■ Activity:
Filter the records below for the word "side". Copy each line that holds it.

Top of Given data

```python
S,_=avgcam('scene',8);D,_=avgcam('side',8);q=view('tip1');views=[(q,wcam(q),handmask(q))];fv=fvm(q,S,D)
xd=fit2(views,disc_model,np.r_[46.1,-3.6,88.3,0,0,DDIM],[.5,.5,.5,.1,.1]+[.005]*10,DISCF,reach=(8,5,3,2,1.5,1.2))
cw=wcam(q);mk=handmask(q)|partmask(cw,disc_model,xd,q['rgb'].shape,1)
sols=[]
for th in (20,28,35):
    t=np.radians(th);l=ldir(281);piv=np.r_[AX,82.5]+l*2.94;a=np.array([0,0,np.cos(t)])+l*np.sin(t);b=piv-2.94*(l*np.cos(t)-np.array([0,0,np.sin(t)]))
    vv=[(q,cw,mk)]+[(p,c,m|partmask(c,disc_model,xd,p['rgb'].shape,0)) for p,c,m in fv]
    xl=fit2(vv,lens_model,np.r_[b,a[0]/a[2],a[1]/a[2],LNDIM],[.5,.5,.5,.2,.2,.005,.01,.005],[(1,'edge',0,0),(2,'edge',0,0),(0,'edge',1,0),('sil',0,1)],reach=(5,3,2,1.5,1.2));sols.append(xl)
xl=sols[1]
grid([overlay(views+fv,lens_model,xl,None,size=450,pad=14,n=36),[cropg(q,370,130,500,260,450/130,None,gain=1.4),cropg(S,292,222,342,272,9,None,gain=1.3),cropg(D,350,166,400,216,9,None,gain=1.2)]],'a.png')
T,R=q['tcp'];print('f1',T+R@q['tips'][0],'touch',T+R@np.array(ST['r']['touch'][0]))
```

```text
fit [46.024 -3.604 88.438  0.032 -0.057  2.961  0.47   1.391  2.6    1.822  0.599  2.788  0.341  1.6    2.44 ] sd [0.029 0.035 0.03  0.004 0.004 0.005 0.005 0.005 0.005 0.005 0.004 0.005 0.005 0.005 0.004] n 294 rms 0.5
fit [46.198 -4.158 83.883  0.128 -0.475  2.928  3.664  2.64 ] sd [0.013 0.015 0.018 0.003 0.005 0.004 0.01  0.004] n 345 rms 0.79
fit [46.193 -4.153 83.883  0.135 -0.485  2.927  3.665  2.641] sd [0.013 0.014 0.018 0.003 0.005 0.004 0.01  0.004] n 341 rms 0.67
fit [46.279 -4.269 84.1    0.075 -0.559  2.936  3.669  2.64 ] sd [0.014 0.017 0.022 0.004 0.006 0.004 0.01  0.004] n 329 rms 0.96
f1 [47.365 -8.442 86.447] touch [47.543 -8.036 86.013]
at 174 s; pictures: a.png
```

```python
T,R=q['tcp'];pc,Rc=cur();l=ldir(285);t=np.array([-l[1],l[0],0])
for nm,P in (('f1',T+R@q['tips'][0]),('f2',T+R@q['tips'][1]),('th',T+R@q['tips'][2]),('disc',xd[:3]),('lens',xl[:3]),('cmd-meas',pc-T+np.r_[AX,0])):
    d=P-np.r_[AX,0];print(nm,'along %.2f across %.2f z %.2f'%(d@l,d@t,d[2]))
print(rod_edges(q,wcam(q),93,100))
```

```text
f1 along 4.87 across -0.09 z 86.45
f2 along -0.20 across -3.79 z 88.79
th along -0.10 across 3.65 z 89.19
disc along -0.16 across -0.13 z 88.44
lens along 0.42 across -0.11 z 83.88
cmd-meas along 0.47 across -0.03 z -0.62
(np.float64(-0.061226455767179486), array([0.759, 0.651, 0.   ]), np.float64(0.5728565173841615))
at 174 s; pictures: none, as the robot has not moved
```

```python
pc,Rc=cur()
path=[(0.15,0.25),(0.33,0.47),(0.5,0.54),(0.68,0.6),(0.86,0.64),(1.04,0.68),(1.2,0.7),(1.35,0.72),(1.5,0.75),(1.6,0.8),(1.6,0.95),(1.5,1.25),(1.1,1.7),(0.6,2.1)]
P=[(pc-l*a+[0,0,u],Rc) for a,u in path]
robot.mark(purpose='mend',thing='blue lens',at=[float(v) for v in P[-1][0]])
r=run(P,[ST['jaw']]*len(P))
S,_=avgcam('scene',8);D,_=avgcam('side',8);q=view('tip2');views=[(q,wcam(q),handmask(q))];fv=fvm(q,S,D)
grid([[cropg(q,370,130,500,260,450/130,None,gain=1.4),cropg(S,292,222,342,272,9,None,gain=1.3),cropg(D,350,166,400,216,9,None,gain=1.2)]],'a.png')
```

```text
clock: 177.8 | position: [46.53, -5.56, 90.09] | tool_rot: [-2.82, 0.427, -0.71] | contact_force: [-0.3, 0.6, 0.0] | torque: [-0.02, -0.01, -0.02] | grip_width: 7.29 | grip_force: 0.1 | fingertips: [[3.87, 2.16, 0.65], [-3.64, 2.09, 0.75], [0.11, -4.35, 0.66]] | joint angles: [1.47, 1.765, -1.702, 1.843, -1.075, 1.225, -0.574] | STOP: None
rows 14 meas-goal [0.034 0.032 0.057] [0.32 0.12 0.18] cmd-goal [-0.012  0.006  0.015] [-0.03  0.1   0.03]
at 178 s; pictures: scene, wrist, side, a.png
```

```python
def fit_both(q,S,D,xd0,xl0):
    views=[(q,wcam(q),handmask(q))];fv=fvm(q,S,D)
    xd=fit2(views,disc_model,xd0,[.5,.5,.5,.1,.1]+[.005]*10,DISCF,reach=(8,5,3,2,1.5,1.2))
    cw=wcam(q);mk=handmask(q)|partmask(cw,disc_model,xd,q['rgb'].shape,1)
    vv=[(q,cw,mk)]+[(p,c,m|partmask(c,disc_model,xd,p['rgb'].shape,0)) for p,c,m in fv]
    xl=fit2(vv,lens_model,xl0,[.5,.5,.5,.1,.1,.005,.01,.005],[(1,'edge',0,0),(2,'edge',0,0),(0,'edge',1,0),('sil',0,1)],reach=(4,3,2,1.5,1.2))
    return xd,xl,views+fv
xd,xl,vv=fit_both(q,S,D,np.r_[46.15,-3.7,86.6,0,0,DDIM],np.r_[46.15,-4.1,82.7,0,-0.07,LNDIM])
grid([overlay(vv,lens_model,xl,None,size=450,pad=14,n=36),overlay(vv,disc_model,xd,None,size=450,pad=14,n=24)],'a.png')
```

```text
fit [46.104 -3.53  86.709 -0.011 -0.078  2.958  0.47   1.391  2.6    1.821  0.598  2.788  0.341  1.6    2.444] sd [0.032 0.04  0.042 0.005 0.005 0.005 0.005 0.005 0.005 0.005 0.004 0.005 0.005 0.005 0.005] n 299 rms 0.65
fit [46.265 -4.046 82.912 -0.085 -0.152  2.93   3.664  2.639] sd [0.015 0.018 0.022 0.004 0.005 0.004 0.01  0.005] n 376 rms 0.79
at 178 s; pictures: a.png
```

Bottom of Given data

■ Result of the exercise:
S,_=avgcam('scene',8);D,_=avgcam('side',8);q=view('tip1');views=[(q,wcam(q),handmask(q))];fv=fvm(q,S,D)
S,_=avgcam('scene',8);D,_=avgcam('side',8);q=view('tip2');views=[(q,wcam(q),handmask(q))];fv=fvm(q,S,D)
at 178 s; pictures: scene, wrist, side, a.png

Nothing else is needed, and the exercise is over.